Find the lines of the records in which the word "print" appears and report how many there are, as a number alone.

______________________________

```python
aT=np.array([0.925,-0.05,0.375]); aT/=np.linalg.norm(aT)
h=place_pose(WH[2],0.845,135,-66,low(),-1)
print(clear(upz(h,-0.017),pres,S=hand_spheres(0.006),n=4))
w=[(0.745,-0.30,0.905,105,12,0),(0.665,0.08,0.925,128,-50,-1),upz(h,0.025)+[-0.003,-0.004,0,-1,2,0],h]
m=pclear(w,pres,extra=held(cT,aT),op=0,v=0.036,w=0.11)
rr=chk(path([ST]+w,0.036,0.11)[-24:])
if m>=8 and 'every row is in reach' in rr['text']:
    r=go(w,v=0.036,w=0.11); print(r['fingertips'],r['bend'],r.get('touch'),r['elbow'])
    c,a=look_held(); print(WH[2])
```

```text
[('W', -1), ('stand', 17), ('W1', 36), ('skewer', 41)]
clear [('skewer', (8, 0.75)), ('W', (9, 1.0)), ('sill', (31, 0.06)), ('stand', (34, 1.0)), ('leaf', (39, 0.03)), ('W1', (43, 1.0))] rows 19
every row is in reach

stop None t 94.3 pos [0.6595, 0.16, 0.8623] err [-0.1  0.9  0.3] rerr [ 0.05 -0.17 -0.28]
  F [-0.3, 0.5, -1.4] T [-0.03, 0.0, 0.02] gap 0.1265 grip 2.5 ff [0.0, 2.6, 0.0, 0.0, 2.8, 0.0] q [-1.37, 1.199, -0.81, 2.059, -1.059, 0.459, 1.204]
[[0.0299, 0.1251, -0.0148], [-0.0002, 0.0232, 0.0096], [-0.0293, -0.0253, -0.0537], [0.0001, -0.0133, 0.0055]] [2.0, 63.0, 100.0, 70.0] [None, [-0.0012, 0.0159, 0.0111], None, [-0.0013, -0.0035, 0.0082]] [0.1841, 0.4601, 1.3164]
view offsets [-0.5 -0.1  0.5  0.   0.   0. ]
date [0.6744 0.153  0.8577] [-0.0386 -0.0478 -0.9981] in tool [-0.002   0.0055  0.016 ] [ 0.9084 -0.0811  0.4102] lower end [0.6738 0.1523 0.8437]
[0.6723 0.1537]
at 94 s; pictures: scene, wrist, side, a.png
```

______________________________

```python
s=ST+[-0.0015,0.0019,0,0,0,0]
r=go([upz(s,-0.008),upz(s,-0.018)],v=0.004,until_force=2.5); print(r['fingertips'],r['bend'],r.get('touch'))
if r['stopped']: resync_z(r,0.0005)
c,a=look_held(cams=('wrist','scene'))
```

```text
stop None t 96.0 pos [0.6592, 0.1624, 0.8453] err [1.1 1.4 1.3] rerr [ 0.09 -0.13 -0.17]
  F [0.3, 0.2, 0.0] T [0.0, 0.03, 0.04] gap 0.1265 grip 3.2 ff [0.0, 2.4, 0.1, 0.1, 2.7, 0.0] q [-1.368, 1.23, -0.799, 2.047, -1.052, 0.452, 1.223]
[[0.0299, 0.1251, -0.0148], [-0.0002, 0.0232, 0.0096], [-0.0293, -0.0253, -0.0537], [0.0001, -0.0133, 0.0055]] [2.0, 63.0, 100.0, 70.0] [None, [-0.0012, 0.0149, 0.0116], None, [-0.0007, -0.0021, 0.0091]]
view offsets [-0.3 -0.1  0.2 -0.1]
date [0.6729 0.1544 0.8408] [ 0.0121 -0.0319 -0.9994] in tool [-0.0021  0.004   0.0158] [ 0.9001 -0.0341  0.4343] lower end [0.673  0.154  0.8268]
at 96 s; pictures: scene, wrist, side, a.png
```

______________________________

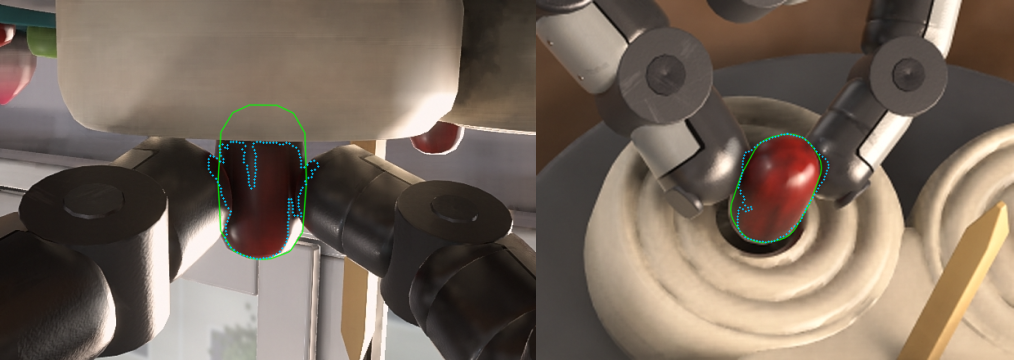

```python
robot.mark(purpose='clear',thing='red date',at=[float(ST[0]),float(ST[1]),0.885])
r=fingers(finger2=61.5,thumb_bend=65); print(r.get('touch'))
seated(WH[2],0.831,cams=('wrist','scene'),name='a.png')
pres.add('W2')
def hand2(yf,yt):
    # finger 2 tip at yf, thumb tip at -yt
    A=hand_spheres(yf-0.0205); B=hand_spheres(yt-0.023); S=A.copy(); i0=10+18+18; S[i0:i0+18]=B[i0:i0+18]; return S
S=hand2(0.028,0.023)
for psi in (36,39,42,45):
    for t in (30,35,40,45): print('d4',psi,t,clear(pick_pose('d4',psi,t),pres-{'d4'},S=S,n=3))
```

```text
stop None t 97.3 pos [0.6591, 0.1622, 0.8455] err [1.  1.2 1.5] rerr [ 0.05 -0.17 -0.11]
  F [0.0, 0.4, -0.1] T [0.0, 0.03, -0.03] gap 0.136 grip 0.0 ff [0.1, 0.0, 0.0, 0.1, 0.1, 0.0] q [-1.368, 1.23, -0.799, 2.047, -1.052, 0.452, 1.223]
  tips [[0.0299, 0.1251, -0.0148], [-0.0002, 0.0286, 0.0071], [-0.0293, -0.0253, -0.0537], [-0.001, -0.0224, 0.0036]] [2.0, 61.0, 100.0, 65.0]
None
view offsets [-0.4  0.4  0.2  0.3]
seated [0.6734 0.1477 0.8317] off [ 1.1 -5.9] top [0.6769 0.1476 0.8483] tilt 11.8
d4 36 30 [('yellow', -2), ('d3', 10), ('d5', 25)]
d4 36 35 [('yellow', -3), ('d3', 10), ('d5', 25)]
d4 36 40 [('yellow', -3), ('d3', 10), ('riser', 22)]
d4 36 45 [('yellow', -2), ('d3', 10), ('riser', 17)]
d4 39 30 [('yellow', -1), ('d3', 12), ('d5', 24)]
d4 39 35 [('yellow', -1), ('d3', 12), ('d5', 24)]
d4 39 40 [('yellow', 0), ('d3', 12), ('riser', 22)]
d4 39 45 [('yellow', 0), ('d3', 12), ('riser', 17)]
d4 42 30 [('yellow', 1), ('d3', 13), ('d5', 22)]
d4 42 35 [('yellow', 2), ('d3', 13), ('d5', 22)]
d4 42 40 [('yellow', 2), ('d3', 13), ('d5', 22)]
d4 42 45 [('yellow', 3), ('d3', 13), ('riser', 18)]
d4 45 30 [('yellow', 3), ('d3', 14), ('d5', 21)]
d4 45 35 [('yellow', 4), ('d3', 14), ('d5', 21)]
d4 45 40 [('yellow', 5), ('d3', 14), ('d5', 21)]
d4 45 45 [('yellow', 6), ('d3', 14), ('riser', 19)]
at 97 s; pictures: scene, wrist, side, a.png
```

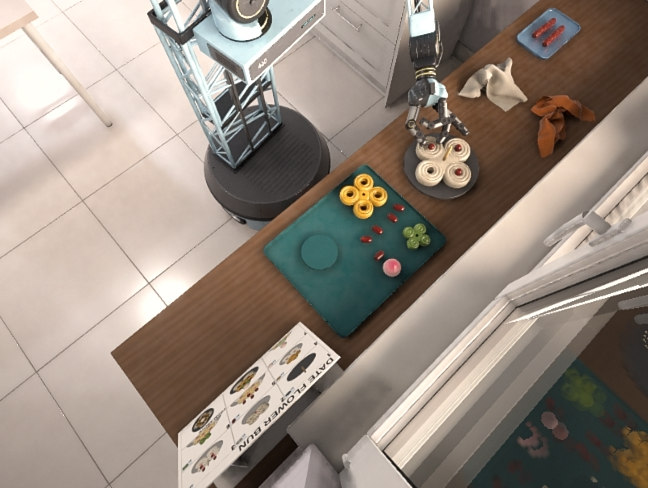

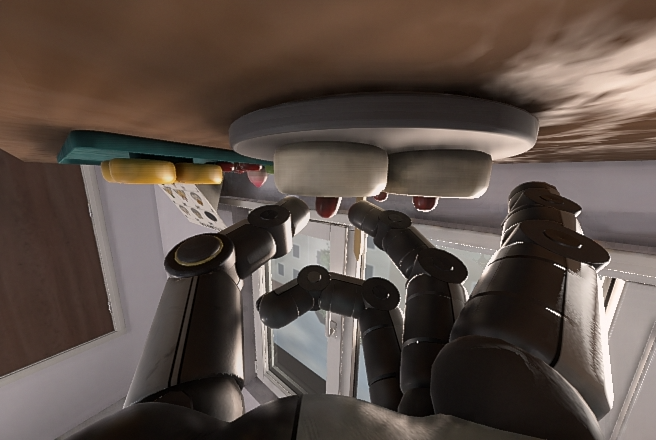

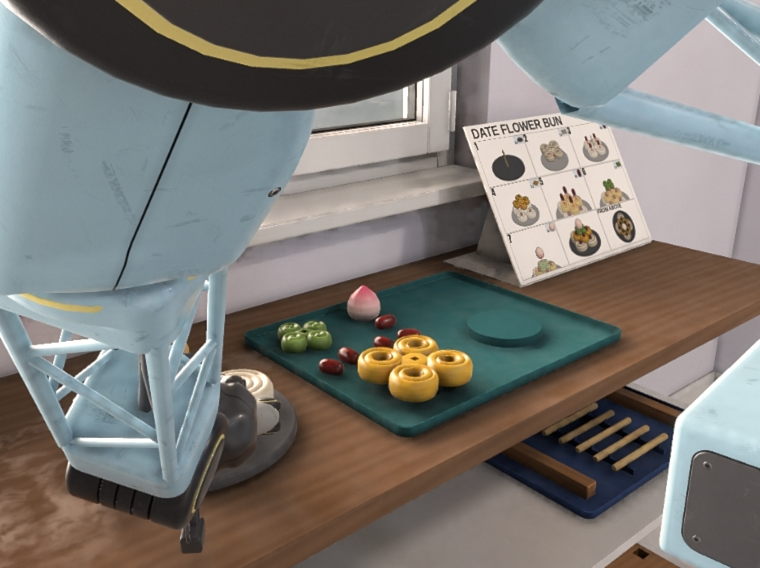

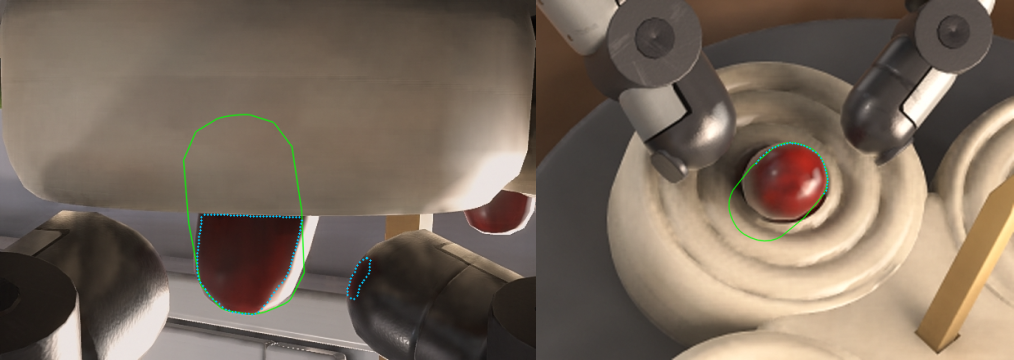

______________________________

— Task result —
6